Explicado así, Mailer más que retratar cómo se levantó y desarrolló La Compañía, lo que le preocupa es explorar en las pequeñas relaciones –familiares– que se tejen en un oficio que consiste en saber por procedimientos la mayor parte de las veces miserable lo que hacen los tuyos y los demás en nombre de una entelequia que se llama patria.

Patria que te da carta blanca para lo que se te ocurra, por absurdo que resulte.

Es verdad que a El fantasma de Harlot se le nota que le sobran demasiadas páginas.

Es verdad que no termina por definirse con la claridad que podría exigírsele.

Es verdad que en ocasiones resulta bastante confusa por las ambiciones que detectas pero que Mailer no desarrolla aunque le latan desde muy adentro.

Y es verdad que, cuando has llegado a sus setecientas páginas, casi parece que te falte el aliento para superar las quinientas que todavía te aguardan.  Pero con todo, merece la pena leerse El fantasma de Harlot no ya como  un compulsivo lector de novelas de y sobre espionaje, sino como la novela que es en su sentido más estricto.

Tiene algo, un algo que tras concluirla hace unas pocas horas todavía planea sin forma en mi cabeza.

Una idea que al no ser total tarda en definirse en mi, insisto, cabeza.

Solo saco en claro, en estos momentos en los que procuro digerirla, que se trata de una pieza tremendamente macho escrita por un hombre cansado de tantas contradicciones.
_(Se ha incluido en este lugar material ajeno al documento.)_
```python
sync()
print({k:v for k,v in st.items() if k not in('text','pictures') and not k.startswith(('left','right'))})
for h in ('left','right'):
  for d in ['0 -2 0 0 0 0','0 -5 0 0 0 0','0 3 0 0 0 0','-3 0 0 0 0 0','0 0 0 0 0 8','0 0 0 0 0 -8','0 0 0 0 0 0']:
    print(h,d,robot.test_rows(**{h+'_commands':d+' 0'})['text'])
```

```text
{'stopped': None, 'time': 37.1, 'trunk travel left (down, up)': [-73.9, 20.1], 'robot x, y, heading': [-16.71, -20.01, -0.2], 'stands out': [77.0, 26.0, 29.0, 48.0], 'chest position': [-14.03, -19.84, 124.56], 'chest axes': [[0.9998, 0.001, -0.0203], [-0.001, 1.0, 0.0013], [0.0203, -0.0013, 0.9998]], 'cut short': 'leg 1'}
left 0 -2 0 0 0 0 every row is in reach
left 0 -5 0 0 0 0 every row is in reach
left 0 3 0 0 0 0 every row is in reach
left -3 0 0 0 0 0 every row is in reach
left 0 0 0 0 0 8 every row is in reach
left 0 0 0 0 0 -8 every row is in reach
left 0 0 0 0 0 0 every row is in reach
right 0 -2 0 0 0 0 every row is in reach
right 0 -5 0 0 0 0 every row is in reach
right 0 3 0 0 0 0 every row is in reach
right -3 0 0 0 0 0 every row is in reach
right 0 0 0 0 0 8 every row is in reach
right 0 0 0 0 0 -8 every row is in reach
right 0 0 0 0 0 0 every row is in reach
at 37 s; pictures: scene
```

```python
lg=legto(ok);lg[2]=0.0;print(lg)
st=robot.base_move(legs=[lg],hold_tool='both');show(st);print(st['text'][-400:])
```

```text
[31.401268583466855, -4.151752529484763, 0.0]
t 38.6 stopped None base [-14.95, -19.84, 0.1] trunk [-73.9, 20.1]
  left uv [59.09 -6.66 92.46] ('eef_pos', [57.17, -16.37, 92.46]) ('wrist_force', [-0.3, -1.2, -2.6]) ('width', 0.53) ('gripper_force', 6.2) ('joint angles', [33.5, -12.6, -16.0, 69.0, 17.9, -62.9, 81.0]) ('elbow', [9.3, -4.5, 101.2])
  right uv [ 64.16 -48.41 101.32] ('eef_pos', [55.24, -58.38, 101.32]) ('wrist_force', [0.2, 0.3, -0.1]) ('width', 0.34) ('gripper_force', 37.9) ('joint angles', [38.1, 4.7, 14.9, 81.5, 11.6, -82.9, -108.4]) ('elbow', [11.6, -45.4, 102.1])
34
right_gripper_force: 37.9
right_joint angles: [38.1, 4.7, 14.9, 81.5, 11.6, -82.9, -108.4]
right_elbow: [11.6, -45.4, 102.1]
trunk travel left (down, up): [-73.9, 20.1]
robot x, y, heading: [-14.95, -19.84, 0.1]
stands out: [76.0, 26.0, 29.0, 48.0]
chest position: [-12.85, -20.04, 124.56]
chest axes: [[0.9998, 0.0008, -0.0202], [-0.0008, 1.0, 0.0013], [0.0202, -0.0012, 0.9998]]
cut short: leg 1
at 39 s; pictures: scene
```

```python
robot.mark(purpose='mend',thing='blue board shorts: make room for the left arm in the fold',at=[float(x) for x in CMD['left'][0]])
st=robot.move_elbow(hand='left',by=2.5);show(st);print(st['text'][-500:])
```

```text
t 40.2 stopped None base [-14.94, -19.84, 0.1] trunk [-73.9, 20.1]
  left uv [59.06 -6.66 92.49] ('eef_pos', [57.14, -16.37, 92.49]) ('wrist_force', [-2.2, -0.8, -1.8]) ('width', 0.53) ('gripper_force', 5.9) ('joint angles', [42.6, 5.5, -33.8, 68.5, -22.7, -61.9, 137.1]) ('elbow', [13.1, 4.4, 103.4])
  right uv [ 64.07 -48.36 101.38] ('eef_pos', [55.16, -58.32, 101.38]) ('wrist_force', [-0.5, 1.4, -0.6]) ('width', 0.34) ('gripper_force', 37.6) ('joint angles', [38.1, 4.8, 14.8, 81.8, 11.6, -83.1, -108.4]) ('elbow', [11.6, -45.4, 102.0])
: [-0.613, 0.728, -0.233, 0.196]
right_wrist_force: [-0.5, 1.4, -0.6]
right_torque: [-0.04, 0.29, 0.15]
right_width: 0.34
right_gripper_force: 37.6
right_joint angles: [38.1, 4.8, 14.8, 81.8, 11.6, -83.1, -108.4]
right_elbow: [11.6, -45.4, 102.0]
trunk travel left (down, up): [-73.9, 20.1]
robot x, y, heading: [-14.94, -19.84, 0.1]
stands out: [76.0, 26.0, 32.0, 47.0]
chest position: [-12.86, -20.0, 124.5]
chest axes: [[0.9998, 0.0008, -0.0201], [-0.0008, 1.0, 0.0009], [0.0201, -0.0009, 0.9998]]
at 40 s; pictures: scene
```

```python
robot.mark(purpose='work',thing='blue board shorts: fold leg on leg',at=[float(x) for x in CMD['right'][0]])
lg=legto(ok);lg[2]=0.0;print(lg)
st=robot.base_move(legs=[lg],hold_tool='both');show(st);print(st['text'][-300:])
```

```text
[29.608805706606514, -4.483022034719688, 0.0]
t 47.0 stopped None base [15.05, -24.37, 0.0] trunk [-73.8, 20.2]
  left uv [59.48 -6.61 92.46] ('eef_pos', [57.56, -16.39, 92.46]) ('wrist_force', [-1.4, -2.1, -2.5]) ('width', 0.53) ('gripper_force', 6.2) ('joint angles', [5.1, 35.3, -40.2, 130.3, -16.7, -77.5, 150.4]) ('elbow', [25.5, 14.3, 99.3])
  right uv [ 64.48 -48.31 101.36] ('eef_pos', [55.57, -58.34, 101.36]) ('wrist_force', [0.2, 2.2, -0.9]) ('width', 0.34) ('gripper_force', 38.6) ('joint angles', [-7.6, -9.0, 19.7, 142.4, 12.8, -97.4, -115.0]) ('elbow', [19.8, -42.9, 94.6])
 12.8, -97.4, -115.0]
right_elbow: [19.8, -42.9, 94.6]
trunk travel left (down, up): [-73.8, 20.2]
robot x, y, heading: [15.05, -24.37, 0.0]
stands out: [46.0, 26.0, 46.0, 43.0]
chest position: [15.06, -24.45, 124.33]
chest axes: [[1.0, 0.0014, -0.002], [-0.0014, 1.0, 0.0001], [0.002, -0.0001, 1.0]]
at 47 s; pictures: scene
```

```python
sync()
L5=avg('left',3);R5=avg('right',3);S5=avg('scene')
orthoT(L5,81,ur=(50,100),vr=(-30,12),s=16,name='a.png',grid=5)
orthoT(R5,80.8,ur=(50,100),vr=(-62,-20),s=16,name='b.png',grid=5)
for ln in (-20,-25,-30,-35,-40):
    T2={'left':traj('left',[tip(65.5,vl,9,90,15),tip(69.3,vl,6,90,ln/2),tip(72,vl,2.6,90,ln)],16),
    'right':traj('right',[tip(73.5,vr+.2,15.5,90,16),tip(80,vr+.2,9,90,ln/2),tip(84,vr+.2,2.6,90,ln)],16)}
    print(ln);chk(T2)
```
Quizá radique aquí uno de los mayores atractivos de esta irregular fantasía realista que el propio Mailer deja inconclusa al final.

Porque no hay final en El fantasma de Harlot sino un CONTINUARÁ escrito así, en letras mayúsculas.

Mientras la leía, simultaneando sus páginas con obras menores en pretensiones y páginas, no dejaba de preguntarme ¿qué hace que un lector sin demasiado tiempo para la vida sea capaz de devorar más de mil páginas y no morir en el intento?

Es una cuestión seria.

Brutalmente seria en unos tiempos en los que se invita a lecturas ligeras pese a su número de páginas.

Partiendo de la base que soy de los que no suele dejar un libro por muy pesado que éste resulte –tanto material como intelectualmente hablando– cuando una novela obesa cae en mis manos tiene que engancharme. Y son muchas las formas que se tiene para engancharme como lector.

La primera de ellas es el inicio.

Si no hay un buen inicio malo, pero que muy malo.

Así comienza El fantasma de Harlot:

Una noche de invierno de 1983, mientras conducía entre la niebla a lo largo de la costa de Maine, recuerdos de fogatas en antiguos campamentos empezaron a filtrarse en la bruma de marzo, y pensé en los indios abnaki, de la tribu algonquina, quienes hace mil años habitaban cerca de Bangor.”

Un inicio en el que con muy pocas palabras me hace sentir cómplice de su protagonista, Harry Hubbard, pupilo de Harlot y pronto amante de su mujer.

La novela, leída cien páginas, se acelera entonces y se despeña al llegar a las trescientas y parece que se crece cuando alcanza las quinientas.

Y mientras la lees, a ratos pensando ¿por qué no la dejo a un lado y me dedico a otras cosas?, cuando llegas a las seiscientas vuelve a tocarte algo. Un algo dentro de mi y de ti que se desinfla en las setecientas, casi a mitad de camino de llegar a lo que no es un final sino un CONTINUARÁ.

Dejas entonces que descanse y la retomas otra vez y cuando has alcanzas las ochocientas descubres que te has tragado no sé cuantas páginas porque esas mismas páginas tocaron esa fibra sensible de la que les hablaba antes.

Has recreado en tu cabeza sensaciones, que no momentos, que tú también has sentido.

Y desfalleces cuando cruzas la frontera de las mil páginas, cuando Mailer empieza a circular sobre sí mismo, a divagar sobre sí mismo hasta que termina en ese final abierto que prometía una nueva entrega que nunca se escribió…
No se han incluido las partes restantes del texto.